A entrevista mais difícil

Nas palavras de Tino Marcos

Houve uma chuva muito forte no Réveillon de 2010, e a cidade de Angra dos Reis foi especialmente atingida. E eu frequentava uma pousada na Ilha Grande, que era de um casal de amigos da minha família. Um deslizamento de terra acabou com esse estabelecimento e matou a Yumi, a única filha deles, que tinha 18 anos. Uma menina de um brilho, era encantadora.

Eu estava de férias, no Espírito Santo, quando tudo aconteceu. Meu telefone tocou. Era a Globo dizendo que queria muito entrevistar o casal, mas não conseguia. No velório, um repórter perguntou para Sônia, a mãe da Yumi, se ela se sentia responsável por aquela tragédia. A pergunta dilacerou o coração dela e ela não quis mais falar com jornalistas. A partir de muita insistência da Globo, ela pontuou que só falaria comigo e mais ninguém.

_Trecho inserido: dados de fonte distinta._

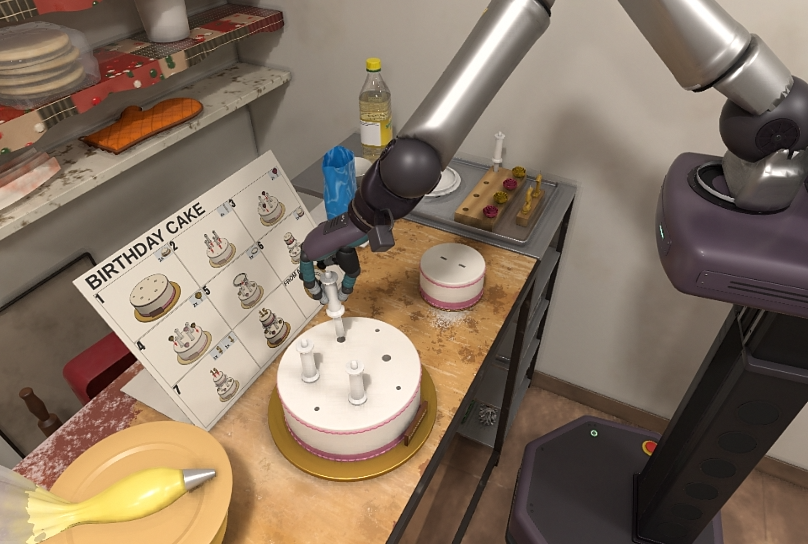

A Globo montou uma estrutura para eu sair de Guarapari e chegar em Belo Horizonte. No trajeto inteiro, eu pensava entre o perigo de ser piegas ou seco demais. Eu tinha, também, que acolhê-los. Na minha cabeça ficava rondando: "Como que eu ia olhar para câmera e dizer: Olha eu tô aqui com os pais da Yumi".

Cheguei e fui correndo para a emissora, onde o casal já me esperava. A gravação começou às 7h da noite para entrar no Jornal Nacional. Eu não pude cumprimentá-los porque era muito atropelado, botar o microfone e já começar a gravar. Tentei encontrar as palavras naquele momento que, ao mesmo tempo, cumprissem o meu papel de jornalista, mas perdessem a abordagem do amigo. Foi realmente emocionante demais, o momento mais difícil da minha carreira e que foi ao ar foi lindo. De certa forma, uma homenagem muito bonita à Yumi.

Arquivo Pessoal

Tino recusou propostas de salário alto para permanecer na Globo

A palavra que Tino usa para sintetizar toda sua trajetória na Globo tem apenas três sílabas: gratidão. Durante os 35 anos, o repórter nunca se arrependeu ou cogitou deixar a emissora por outra. E não foi por falta de tentativas da concorrência.

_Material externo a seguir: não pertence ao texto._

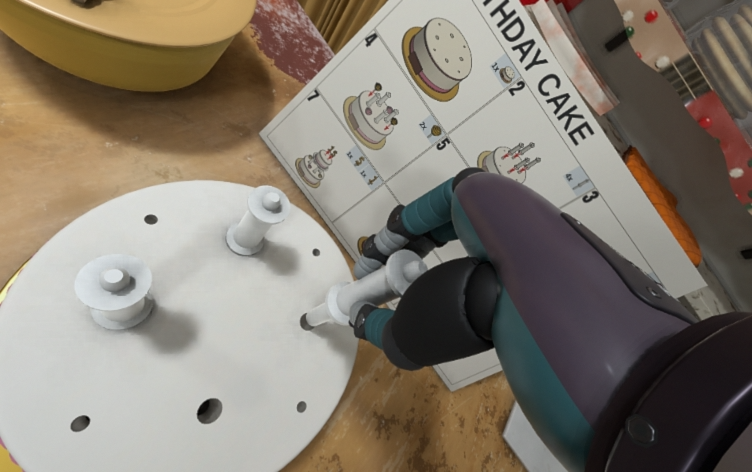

"Em 2009, eu tive uma proposta muito grande da Record. Era muito dinheiro, mas eu não me sensibilizei. Preferi continuar ganhando menos, mas na Globo. Eles achavam que eu não estava feliz. Na ocasião, eu vinha de uma experiência como editor-chefe e apresentador do Globo Esporte, mas voltei a ser repórter por minha vontade. Muita gente interpretou aquilo como um rebaixamento, e não foi. A Record imaginou que ao me dar um protagonismo, eu iria, mas não me sensibilizou", contou o repórter.

"Eu fui muito feliz na Globo, sei que outras pessoas não têm a mesma sensação. Tenho muita gratidão pela formação toda que pude ter lá, minha vida toda foi construída lá dentro. Sempre tive espaço, reconhecimento, em todos os desejos que tive, inclusive agora nessa desaceleração final até sair, fui muito atendido. Então nunca pensei em sair", destacou.

Reprodução

Xadrez, família e Copa do Mundo do sofá de casa

Agora chegou a hora de Tino descansar, aproveitar as pequenas coisas da rotina com a esposa Virgínia e as filhas Pilar e Laura, curtir as transmissões esportivas de casa e se dedicar a hobbies antigos, como o xadrez.

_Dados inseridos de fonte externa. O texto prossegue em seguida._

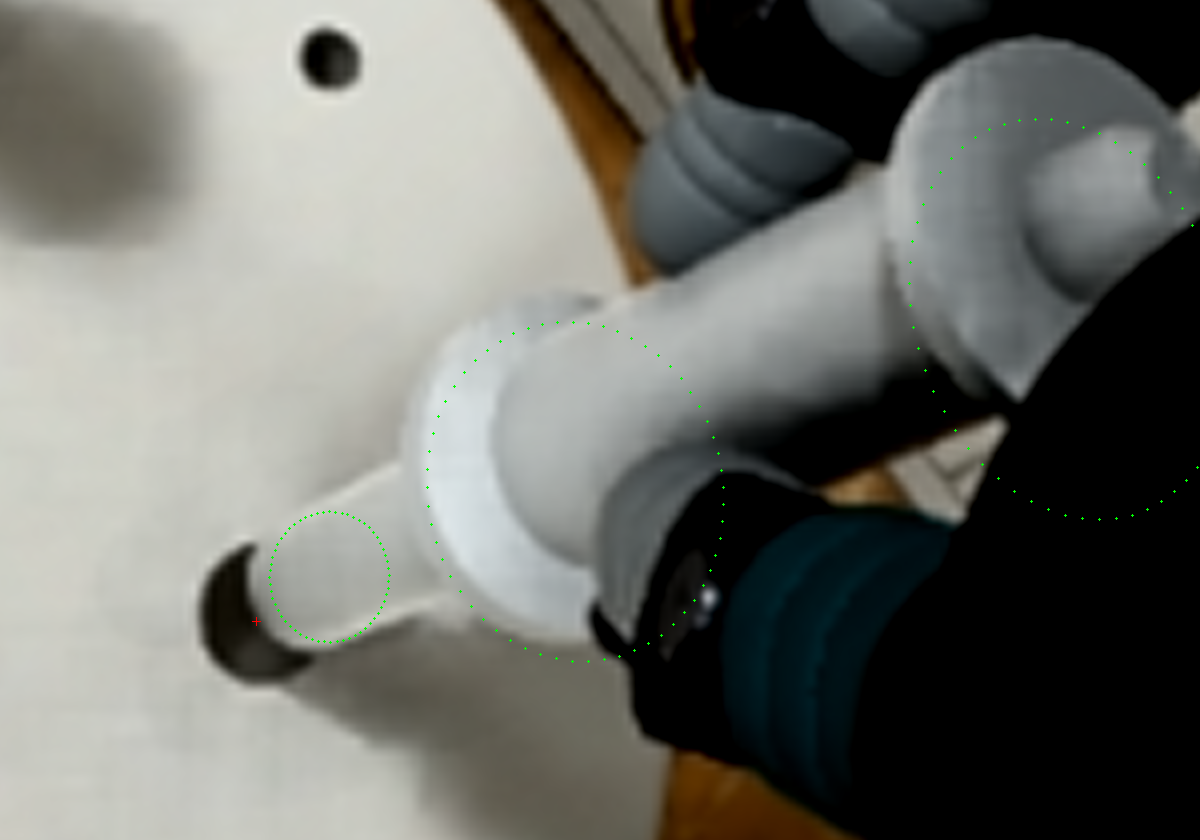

"Eu me sentia um pouco em dívida com a família. Viajei demais, a vida inteira, demais. E a minha mulher criou praticamente as filhas sozinha. Dias alegres, dias tristes, dias com problemas, e ela segurando a barra o tempo todo, me poupando de muitas situações. Eu quero muito também ter esse retorno a família, poder buscar uma filha numa escola, poder levar a mulher do trabalho, ter um pouco dessa vida cotidiana."

A vida de viagens levou Tino a todas as Copas desde 1990. É um sonho que todo o jornalista esportivo almeja. Mas e quando tudo isso acaba? "O que eu realmente tenho vontade nesse momento é de sentar no meu sofá e poder ver uma Copa do Mundo, desfrutar ela do início ao fim. O ser humano está sempre querendo uma coisa diferente daquilo que ele tem. Quando a gente está trabalhando e cobrindo seleção, não consegue acompanhar a Copa mesmo. São muitas matérias, são deslocamentos", ponderou.

"Em termos de lazer e entretenimento, eu curto muito xadrez, eu gosto muito de jogar e tenho alguns parceiros. Eu deveria até estudar mais do que jogo, mas eu gosto mais de jogar do que estudar. Então é isso... Também quero usar o meu tempo pro xadrezinho", concluiu.